QR Music Review: God's Favourite Customer - Father John Misty
4/5
Arriving just a year after the release of third album Pure Comedy, which cemented his status as the industry’s premier jaded troubadour possessing glorious facial hair and lyrics acidic enough to rot steel, Father John Misty’s newest offering, God’s Favourite Customer, fits neatly into his mythology. Where Pure Comedy was a biting—though sometimes meandering—rebuke of the capitalist status-quo, a vessel for Tillman to express his disdain at the state of humanity, this newest release is much tighter, hitting closer to home and to the heart.
Often-hopeless and hopelessly romantic, God’s Favourite Customer offers a vision of Tillman in a much softer mood, though he’s grown older and a little more love-weary since sophomore LP I Love You, Honeybear’s heart-wrenching grandeur. ‘Please Don’t Die’ sees perhaps the most vulnerable Misty yet, who slips into a trembling falsetto of “Oh honey, I’m worried about you/You’re too much to lose/You’re all that I have” before dissolving into a delicate acoustic outro that slowly fades into piano-led ‘The Palace’. Here and throughout the album’s 38-minute runtime, Tillman’s voice is, as always, radiant. ‘The Palace’ and later track ‘The Songwriter’ are some of his finest vocal turns; his tones are rich and deep, his delivery raw and delicate, his fears about romance, relationships and the future laid bare.
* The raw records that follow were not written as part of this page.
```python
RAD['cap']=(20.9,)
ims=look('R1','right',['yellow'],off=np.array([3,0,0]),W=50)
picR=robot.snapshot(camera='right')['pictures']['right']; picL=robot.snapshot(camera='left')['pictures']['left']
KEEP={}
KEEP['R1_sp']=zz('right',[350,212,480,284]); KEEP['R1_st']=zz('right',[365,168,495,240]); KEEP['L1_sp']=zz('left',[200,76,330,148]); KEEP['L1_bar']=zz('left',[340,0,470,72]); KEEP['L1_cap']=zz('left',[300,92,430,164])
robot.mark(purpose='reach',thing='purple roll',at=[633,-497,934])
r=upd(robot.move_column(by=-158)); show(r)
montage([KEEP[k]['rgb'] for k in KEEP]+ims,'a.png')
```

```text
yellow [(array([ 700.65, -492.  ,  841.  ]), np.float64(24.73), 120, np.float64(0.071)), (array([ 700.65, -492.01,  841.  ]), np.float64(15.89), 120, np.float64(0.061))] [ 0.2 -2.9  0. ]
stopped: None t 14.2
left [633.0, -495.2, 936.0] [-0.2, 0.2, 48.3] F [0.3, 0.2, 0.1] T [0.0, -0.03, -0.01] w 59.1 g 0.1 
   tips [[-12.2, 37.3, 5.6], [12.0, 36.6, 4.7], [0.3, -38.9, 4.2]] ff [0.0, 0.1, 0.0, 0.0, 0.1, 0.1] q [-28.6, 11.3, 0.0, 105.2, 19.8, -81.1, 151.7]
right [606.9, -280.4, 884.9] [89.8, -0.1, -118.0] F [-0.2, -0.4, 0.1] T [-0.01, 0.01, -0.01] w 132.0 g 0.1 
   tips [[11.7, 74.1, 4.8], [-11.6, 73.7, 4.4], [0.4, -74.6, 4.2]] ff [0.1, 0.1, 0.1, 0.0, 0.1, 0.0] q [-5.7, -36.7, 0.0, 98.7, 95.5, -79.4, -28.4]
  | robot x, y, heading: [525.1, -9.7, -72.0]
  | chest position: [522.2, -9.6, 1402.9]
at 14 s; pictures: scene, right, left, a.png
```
Still, though, his idiosyncratic, introspective bite stings. Songs like the opening triptych of driving, bass-led ‘Hangout at the Gallows’, lead single ‘Mr. Tillman’ and ballad-by-numbers ‘Just Dumb Enough To Try’ witnesses Tillman place the songs’ own creator between their acerbic jaws, a sly slither of self-degradation that only blurs the division between the half-caricature Misty and Tillman himself further. “What’s your politics?” he laments during ‘Gallows’’ sweeping, echoed chorus, both an appeal to his audience and a desperate searching within himself. “What’s your religion? What’s your intake? Your reason for living?”. ‘Date Night’, one of the album’s melodic and instrumental highlights, cuts deep into the Misty persona further, unravelling the stained, constructed charisma of the sleazy ladies’ man. Nothing might impress Misty much, or so he says, but Tillman is increasingly affected, an artist grown older and even more cripplingly self-aware.
Musically, God’s Favourite Customer is much shorter, simpler and sonically cleaner than its three predecessors—perhaps too much so at times, though this isn’t to say Tillman’s songwriting has grown tedious. Little diversion from the proven Misty template aside, Tillman and co. deliver his signature soft-rock masterfully, diving into the baroque and lavish with aplomb when needed, especially on closer ‘We’re Only People…’. But the draw of Father John Misty is only partially musical. Equally as fascinating is the evolution of Tillman as an artist and songwriter, of Misty as character, wry façade and expression of self. God’s Favourite Customer, though not as bombastically emotional as …Honeybear or as droll as Pure Comedy, allows listeners to uncover a more unguarded Misty. Hidden behind fewer layers of cynicism – though only few, mind – we have been blessed with a much more approachable artist. Though his sonic stylings remain comfortingly familiar, they never become boring, and his fears about identity and the future now lie more open: “Don’t you remember me? I was God’s favourite customer/but now I’m in trouble,”he intones, a premonition, on the album’s titular track.
Whatever trouble this may be, Mr. Tillman, one thing is certain: it’s certainly good to see you again.